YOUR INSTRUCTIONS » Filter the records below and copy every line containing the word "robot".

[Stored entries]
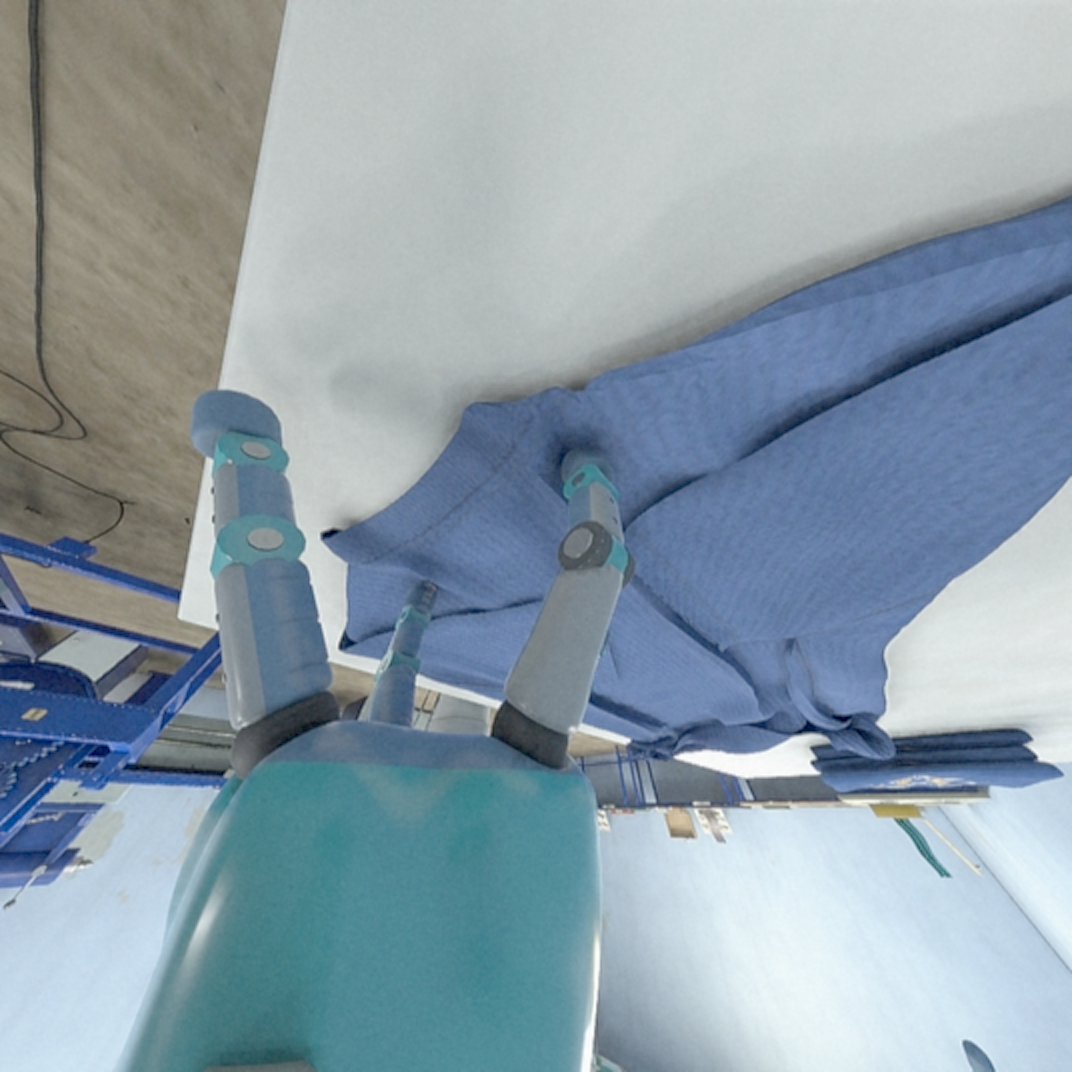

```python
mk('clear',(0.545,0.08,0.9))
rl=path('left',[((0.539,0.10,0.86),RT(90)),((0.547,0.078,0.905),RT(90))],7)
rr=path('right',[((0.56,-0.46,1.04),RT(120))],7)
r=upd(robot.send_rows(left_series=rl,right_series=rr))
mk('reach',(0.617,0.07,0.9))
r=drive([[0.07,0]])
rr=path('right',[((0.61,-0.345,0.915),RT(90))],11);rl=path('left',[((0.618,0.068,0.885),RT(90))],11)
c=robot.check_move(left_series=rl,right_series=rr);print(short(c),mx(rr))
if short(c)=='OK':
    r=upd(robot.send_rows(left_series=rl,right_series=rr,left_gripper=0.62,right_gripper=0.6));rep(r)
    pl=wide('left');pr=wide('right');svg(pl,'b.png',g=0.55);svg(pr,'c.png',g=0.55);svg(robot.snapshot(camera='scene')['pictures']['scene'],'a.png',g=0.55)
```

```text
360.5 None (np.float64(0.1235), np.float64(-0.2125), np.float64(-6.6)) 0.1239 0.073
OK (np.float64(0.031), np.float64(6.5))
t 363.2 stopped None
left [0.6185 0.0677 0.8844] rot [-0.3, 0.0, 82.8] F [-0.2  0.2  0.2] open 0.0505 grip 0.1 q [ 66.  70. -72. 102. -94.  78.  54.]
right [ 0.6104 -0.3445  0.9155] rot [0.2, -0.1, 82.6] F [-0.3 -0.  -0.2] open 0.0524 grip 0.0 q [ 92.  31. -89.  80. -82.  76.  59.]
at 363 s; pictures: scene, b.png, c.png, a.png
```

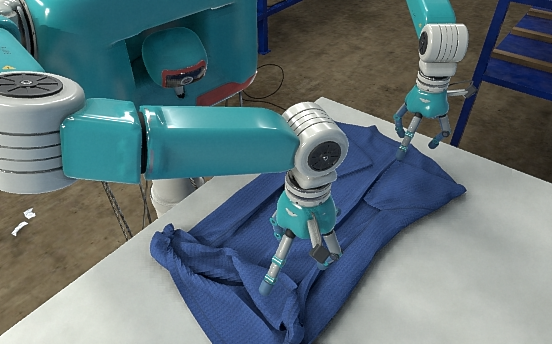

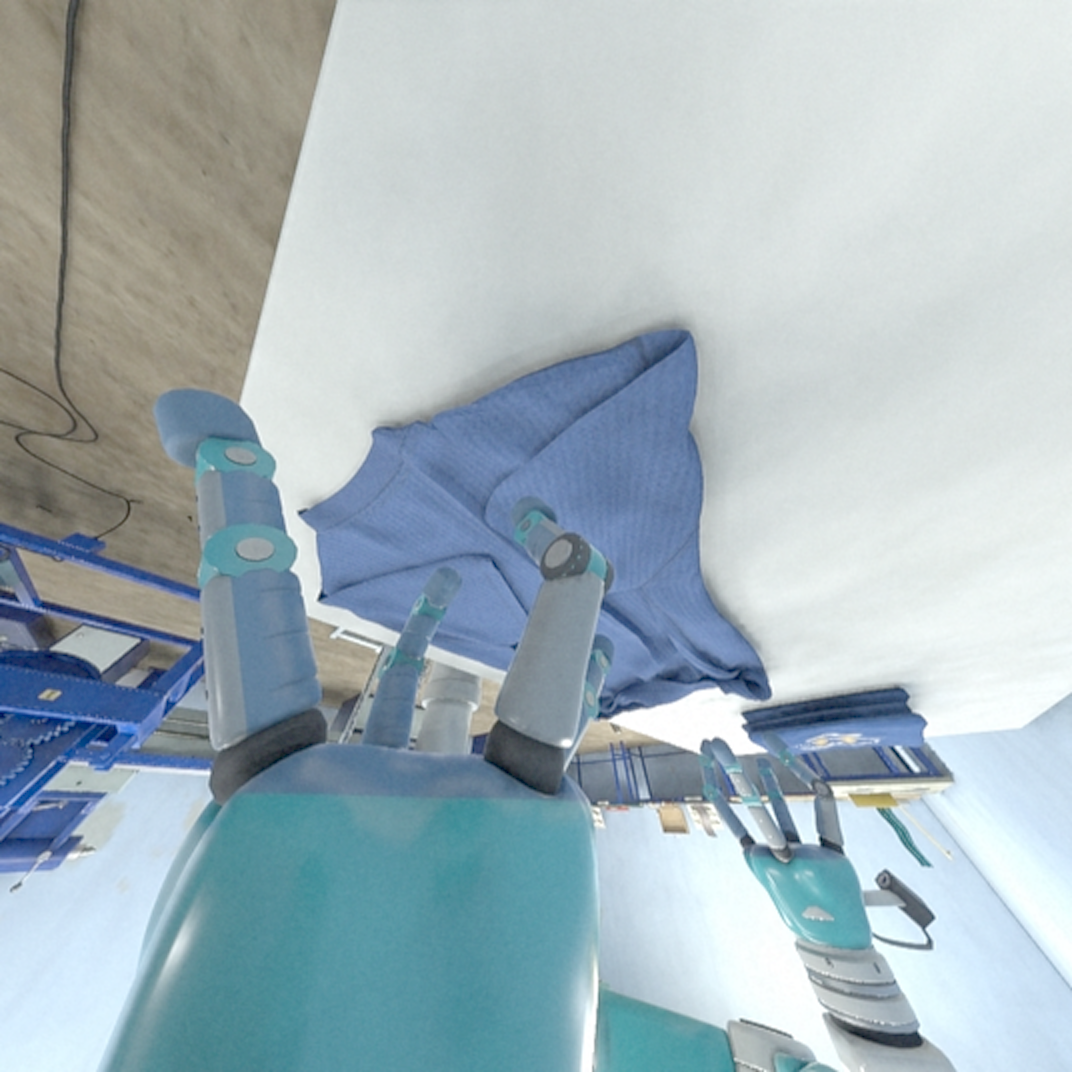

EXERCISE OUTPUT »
r=upd(robot.send_rows(left_series=rl,right_series=rr))
c=robot.check_move(left_series=rl,right_series=rr);print(short(c),mx(rr))
    r=upd(robot.send_rows(left_series=rl,right_series=rr,left_gripper=0.62,right_gripper=0.6));rep(r)
    pl=wide('left');pr=wide('right');svg(pl,'b.png',g=0.55);svg(pr,'c.png',g=0.55);svg(robot.snapshot(camera='scene')['pictures']['scene'],'a.png',g=0.55)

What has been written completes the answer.